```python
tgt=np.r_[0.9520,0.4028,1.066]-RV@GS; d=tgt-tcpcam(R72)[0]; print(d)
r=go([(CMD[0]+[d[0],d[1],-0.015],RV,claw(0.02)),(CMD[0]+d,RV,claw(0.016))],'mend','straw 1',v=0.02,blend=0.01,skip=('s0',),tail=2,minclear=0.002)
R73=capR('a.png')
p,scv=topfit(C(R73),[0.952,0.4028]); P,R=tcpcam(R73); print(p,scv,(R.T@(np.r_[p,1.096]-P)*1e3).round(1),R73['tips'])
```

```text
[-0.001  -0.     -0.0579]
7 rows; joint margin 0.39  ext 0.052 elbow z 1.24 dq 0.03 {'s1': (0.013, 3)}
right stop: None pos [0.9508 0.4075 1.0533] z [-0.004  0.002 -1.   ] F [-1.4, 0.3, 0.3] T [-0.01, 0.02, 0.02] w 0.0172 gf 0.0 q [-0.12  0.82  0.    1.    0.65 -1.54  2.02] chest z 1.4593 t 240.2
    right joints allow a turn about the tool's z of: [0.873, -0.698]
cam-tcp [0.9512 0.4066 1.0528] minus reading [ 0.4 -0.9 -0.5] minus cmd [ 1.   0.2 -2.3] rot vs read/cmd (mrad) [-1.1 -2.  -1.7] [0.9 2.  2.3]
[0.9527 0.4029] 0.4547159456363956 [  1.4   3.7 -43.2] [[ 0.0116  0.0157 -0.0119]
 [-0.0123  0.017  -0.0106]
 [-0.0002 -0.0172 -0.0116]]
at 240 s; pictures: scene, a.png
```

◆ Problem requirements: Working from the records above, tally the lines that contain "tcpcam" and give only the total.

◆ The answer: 2